Empowering vulnerable communities and pagan courtship rituals in Porto

Attending Club Health Lisbon 2015 provided me with the perfect opportunity to meet with members of CASO, Portugal’s drug user organisation (DUO). Much to my embarrassment, after arranging a meeting, which I assumed would take place in Portugal’s capital, Lisbon, I quickly learned that CASO and the incandescent activist spirit that gave momentum to the country’s decriminalisation reform at the turn of the millennium, was actually centered in Porto. I was able to reschedule the meeting, no problem. Getting to Porto was pretty straight forward (and flying there with Ryanair was like taking a poignant refresher course in the importance of self-assertion). However, I was arriving in Porto on 23 June; I was completely under-prepared for Festa de São João do Porto, but it was a case of serendipitous timing…I was privileged to witness the kind of passion that is required in order to reform draconian drug laws!

Where to start? There’s so much to write on Porto, CASO, and the non-governmental development organisation, Apdes, that empowered the drug user org into existence. ‘You had to have been there‘ is a bit too patronising and while I really do encourage you to see Porto, especially on the day the city celebrates a mix of sacred and profane traditions in the name of St John, I will limit this post so it’s an introduction to CASO, with reference to Apdes, and catalogue the DUO’s agenda ‘Wish List’.

First, I met with CASO Chairman, Sérgio Rodrigues. CASO is an acronym for Consumidores Associados Sobrevivem Organizados, which translates (roughly) to Consumers Associated Survive Organised. CASO was established in 2007 after Apdes facilitated a meeting between local drug users and Theo Van Dam (no relation to Jean Claude and more kick-ass). Theo is a key player in the global drug user activist movement which started in Holland in the mid-1970s; he spoke of the increased drug user rights activism efficacy that could be achieved if a DUO were established. When Theo visited Porto in 2007, Sérgio was a local peer educator performing outreach for one of Apdes’s harm reduction projects, GIRU (Group Intervention on the Rua or street).

Sérgio spoke highly of the encounter, which commanded my respect. Here’s my musings on what I’ve interpreted as Apdes and Theo’s ‘call to arms’: when your government (even relatively progressive ones) and international bodies of authority reinforce the idea that ‘you’re a bad person because you use drugs’ and those (the the majority of people) who are only affected to the extent that they have to publicly censor themselves every now-and-then, find it easier to just accept the status quo that’s been entrenched by moralistic, pro-abstinence fanatics.

It’s quite radical and liberating to be told that you should be proud of yourself and you deserve to have your health rights and human rights respected, and that peer education is real work that should earn pay. To be told that educated well-dressed people can be and frequently are, wrong or weak-willed and choose wait for the impetus of the populace, before showing any political courage. What I’m writing about is stigma and discrimination; a stealth and pervasive assassin. Even though CASO originated in 2007, which was 6 years after decriminalisation was enacted in Portugal, there was still an integral role for drug user activists to play and Apdes provide a fertile landscape for CASO to flourish.

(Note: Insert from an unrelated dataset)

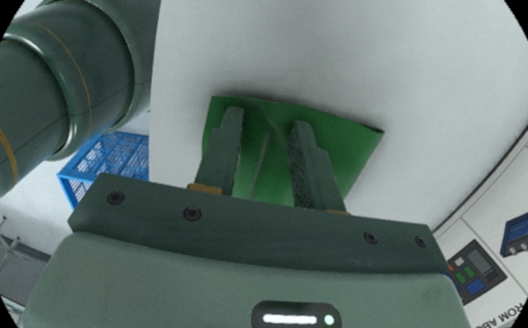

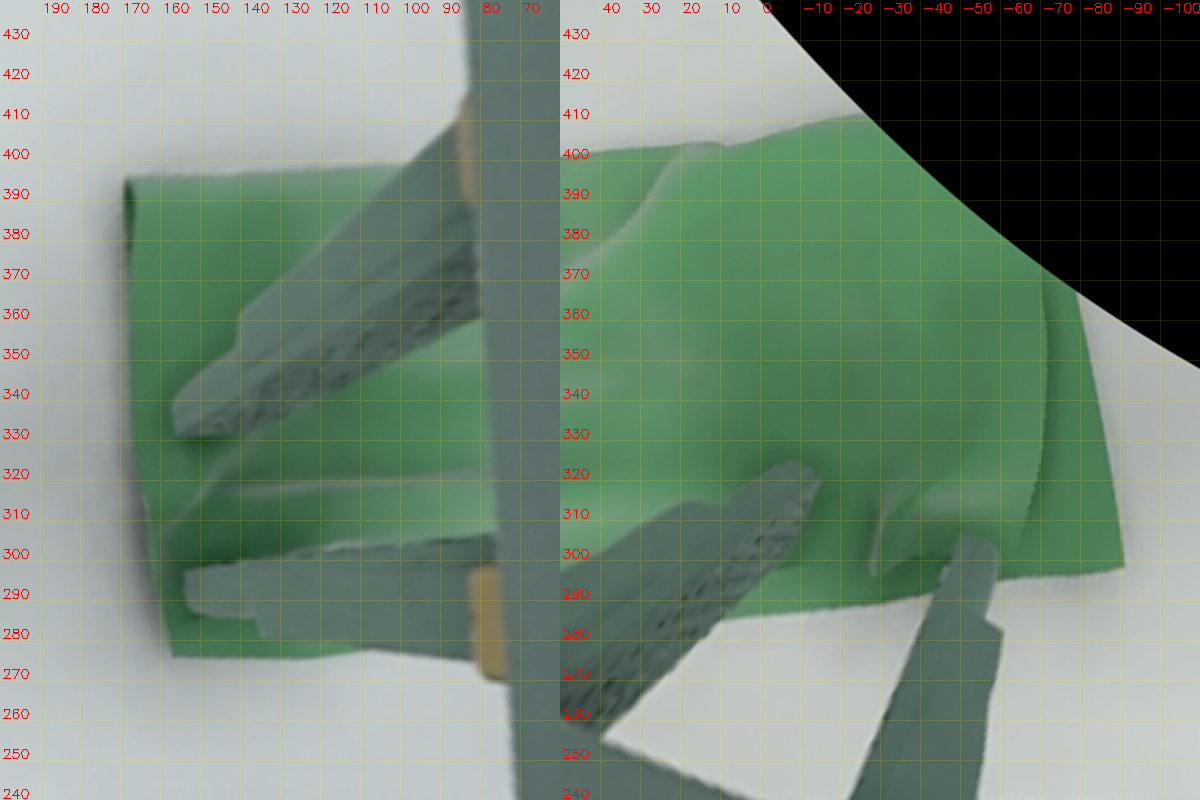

When I met with Apdes’ Executive Director, José Queiroz, I assumed our conversation was going to concentrate on practical harm reduction measures (practiced and proposed) in Porto specifically and then discuss Portugal more broadly and largely, that’s what we did. What I wasn’t expecting was to have a warm and welcomed reminder of just how important it truly is to approach my work (and life) with a conceptual awareness of community development as a pragmatic, but also philosophical process. A lot of the time I want to approach issues guns blazing, because the injustice and the solution is so glaring obvious (for example, NSPs in prisons, and insert here xyz examples of other basic health interventions that will save individual lives and benefit the community as a whole!) And I’m often skeptical when someone says ‘we don’t want to rush into things, we have to do this properly’ it’s a tactic used to make them sound calm and reasonable, when really they’re buying time, waiting for the pendulum’s impetus to swing back the other way and allow bigotry to reign for another day (like what Abbott’s doing right now with gay marriage in Australia, shame…shame). But José wasn’t stressing the importance of unnecessarily risk adverse ‘bureaucratic process’, but Process; processes that empower an affected community/a key population, so that outcomes are positive, collaborative, and sustainable. Teach a [hu]man to fish, kind-of-style, but he managed to do so without sounding rhetorical.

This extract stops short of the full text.